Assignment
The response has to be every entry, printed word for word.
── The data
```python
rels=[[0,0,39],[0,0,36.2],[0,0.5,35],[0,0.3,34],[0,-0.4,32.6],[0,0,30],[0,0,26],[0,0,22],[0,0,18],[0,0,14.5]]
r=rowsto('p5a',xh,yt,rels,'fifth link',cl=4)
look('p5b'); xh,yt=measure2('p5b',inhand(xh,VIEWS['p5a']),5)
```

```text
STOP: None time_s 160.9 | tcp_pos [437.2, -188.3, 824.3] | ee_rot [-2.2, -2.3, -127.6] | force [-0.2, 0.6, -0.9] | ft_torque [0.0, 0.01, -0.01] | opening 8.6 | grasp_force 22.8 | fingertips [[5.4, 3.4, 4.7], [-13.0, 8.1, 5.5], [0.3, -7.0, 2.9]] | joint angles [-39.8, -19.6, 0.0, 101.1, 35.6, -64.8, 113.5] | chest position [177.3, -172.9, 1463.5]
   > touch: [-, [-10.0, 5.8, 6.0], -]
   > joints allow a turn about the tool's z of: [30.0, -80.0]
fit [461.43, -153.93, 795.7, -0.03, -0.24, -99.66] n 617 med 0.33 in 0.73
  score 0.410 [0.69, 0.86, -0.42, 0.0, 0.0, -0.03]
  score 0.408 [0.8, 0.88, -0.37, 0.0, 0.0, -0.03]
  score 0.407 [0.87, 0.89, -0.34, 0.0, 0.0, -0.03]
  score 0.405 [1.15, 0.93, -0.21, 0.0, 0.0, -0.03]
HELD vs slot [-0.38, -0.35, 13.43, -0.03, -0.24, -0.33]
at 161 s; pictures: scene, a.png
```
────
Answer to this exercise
```python
rels=[[0,0,39],[0,0,36.2],[0,0.5,35],[0,0.3,34],[0,-0.4,32.6],[0,0,30],[0,0,26],[0,0,22],[0,0,18],[0,0,14.5]]
r=rowsto('p5a',xh,yt,rels,'fifth link',cl=4)
look('p5b'); xh,yt=measure2('p5b',inhand(xh,VIEWS['p5a']),5)
```

```text
STOP: None time_s 160.9 | tcp_pos [437.2, -188.3, 824.3] | ee_rot [-2.2, -2.3, -127.6] | force [-0.2, 0.6, -0.9] | ft_torque [0.0, 0.01, -0.01] | opening 8.6 | grasp_force 22.8 | fingertips [[5.4, 3.4, 4.7], [-13.0, 8.1, 5.5], [0.3, -7.0, 2.9]] | joint angles [-39.8, -19.6, 0.0, 101.1, 35.6, -64.8, 113.5] | chest position [177.3, -172.9, 1463.5]
   > touch: [-, [-10.0, 5.8, 6.0], -]
   > joints allow a turn about the tool's z of: [30.0, -80.0]
fit [461.43, -153.93, 795.7, -0.03, -0.24, -99.66] n 617 med 0.33 in 0.73
  score 0.410 [0.69, 0.86, -0.42, 0.0, 0.0, -0.03]
  score 0.408 [0.8, 0.88, -0.37, 0.0, 0.0, -0.03]
  score 0.407 [0.87, 0.89, -0.34, 0.0, 0.0, -0.03]
  score 0.405 [1.15, 0.93, -0.21, 0.0, 0.0, -0.03]
HELD vs slot [-0.38, -0.35, 13.43, -0.03, -0.24, -0.33]
at 161 s; pictures: scene, a.png
```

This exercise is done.